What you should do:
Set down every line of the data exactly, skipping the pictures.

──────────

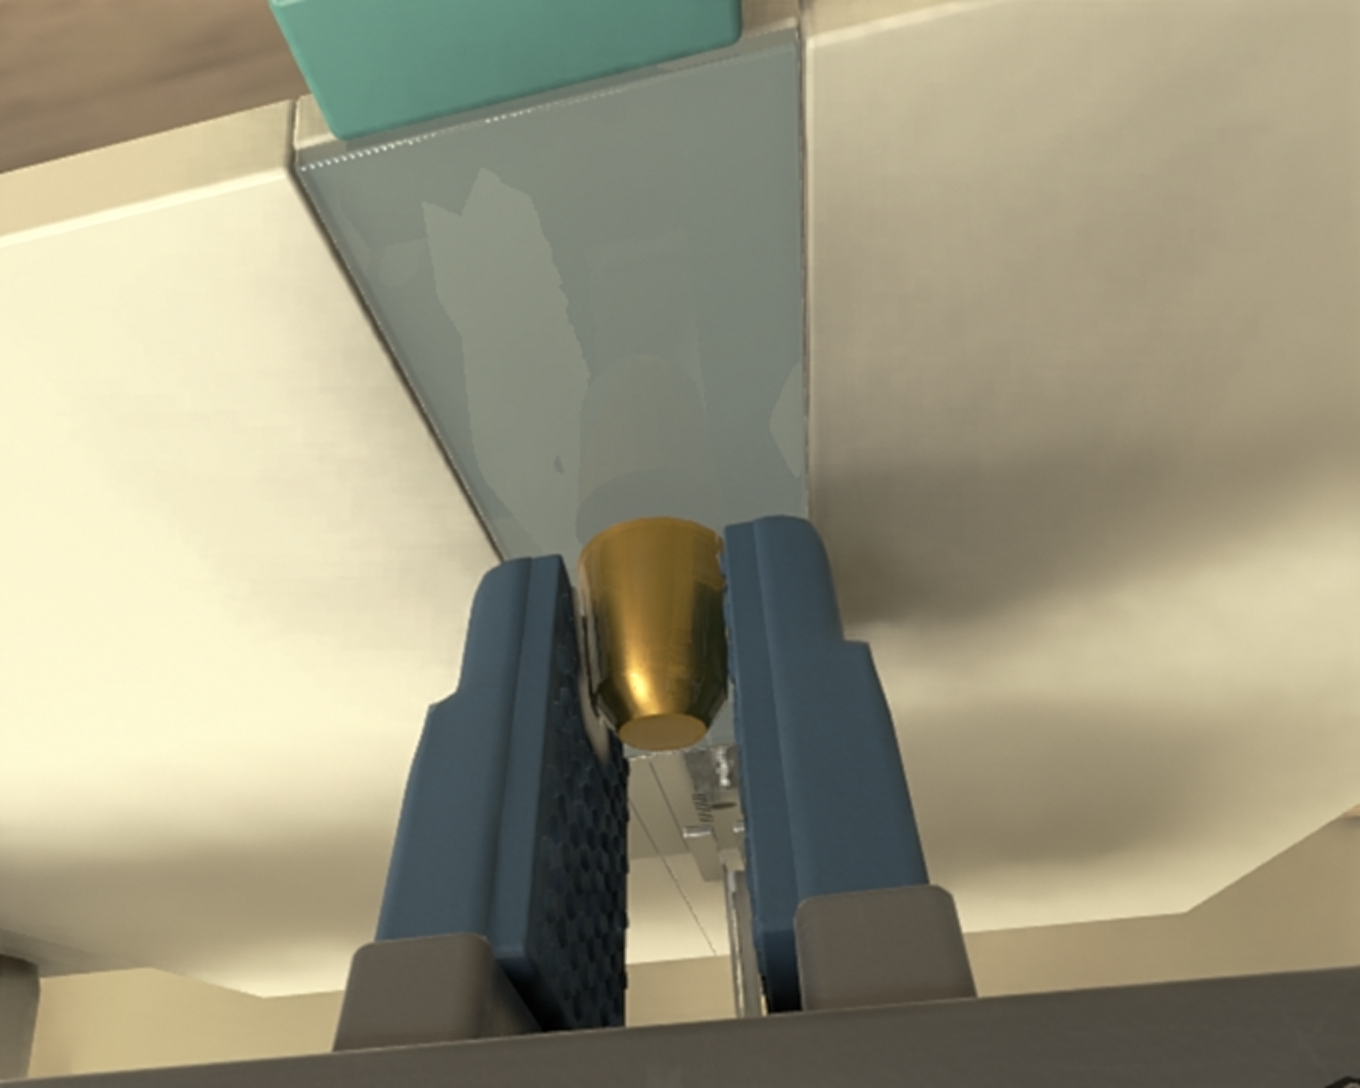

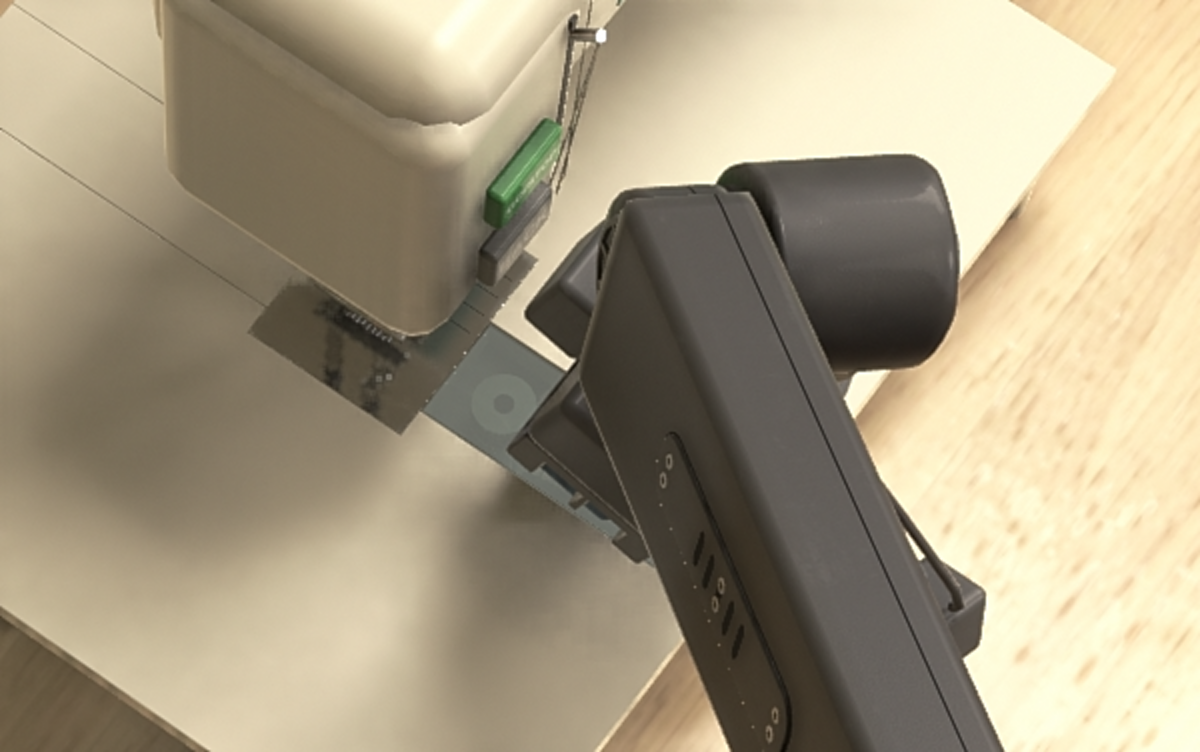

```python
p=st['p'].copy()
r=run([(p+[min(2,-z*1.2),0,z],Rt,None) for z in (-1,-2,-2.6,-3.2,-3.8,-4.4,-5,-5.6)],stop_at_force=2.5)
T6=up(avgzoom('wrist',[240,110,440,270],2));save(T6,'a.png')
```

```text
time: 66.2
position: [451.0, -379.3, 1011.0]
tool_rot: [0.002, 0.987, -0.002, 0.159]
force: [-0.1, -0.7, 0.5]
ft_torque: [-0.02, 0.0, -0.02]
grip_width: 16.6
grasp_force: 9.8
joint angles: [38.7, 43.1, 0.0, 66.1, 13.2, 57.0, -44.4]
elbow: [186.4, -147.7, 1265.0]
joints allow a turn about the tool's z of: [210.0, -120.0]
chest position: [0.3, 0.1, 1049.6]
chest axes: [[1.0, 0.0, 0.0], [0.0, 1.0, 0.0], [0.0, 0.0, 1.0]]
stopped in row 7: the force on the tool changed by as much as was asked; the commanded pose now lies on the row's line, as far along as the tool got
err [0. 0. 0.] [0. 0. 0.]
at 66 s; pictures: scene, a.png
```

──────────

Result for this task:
```python
p=st['p'].copy()
r=run([(p+[min(2,-z*1.2),0,z],Rt,None) for z in (-1,-2,-2.6,-3.2,-3.8,-4.4,-5,-5.6)],stop_at_force=2.5)
T6=up(avgzoom('wrist',[240,110,440,270],2));save(T6,'a.png')
```

```text
time: 66.2
position: [451.0, -379.3, 1011.0]
tool_rot: [0.002, 0.987, -0.002, 0.159]
force: [-0.1, -0.7, 0.5]
ft_torque: [-0.02, 0.0, -0.02]
grip_width: 16.6
grasp_force: 9.8
joint angles: [38.7, 43.1, 0.0, 66.1, 13.2, 57.0, -44.4]
elbow: [186.4, -147.7, 1265.0]
joints allow a turn about the tool's z of: [210.0, -120.0]
chest position: [0.3, 0.1, 1049.6]
chest axes: [[1.0, 0.0, 0.0], [0.0, 1.0, 0.0], [0.0, 0.0, 1.0]]
stopped in row 7: the force on the tool changed by as much as was asked; the commanded pose now lies on the row's line, as far along as the tool got
err [0. 0. 0.] [0. 0. 0.]
at 66 s; pictures: scene, a.png
```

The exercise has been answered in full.